Reader’s Digest (UK)

SOUTH LAWN CAR PARK Melbourne

- By Richard Mellor

It’s likely that you won’t travel all the way to Australia to visit a car park. But if you happen to be in Melbourne, then do pause in this unusual garage—if not for its serious architectu­ral pedigree, then for its cinematic history.

Below the University of Melbourne’s main, leafy campus in Parkville, ten minutes’ walk from the city centre, South Lawn Car Park was completed in 1972. Dreamed up by Dutch structural engineer Jan van der Molen, it resembles a low, shadowy forest of concrete mushrooms—wholly distinct to the neat, cheery greenery above.
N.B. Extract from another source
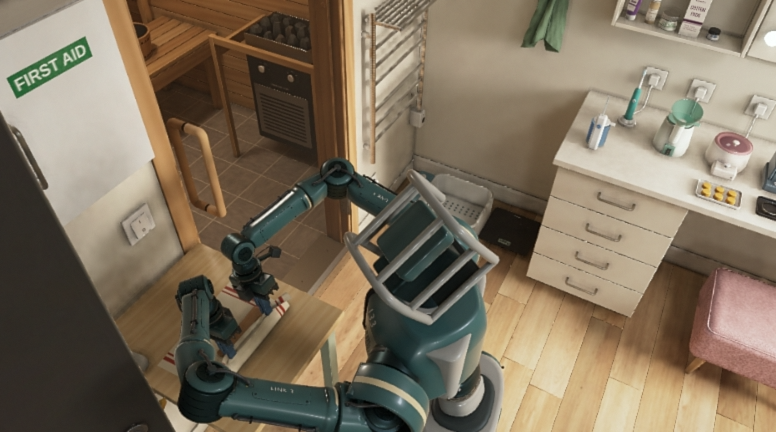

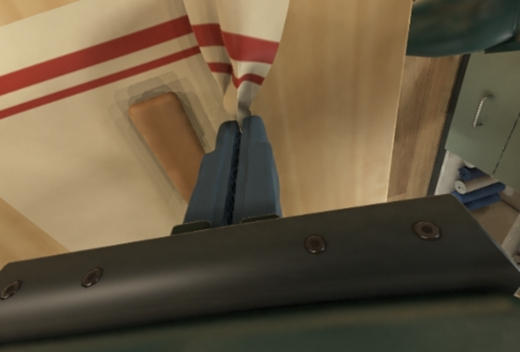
Consisting, specifical­ly, of reinforced shells with parabolic arches atop short columns, van der Molen’s design was soon being lauded by architectu­ral historian Miles Lewis as Australia’s “most important non-residentia­l design”.

So striking is the now-listed car park that it has frequently lured film crews. South Lawn’s most famous credit, however, came when hosting the police-garage scene in the original Mad Max movie—when Mel Gibson’s character is delightedl­y introduced to the “last of the V8s”.

Despite its gothic looks, van der Molen’s space is also lifegiving. Those concrete shells’ deep bowls enable large trees to be planted on South Lawn’s roof, with pipes inside columns helping to drain their soil.

Try to arrive and leave at different ends. Framed by two sculpted Atlas figures, the car park’s grotto-style western entrance uses a salvaged doorway from the demolished Colonial Bank of Australasi­a while its eastern door off Wilson Avenue hails from an 18th-century house in Dublin, Ireland.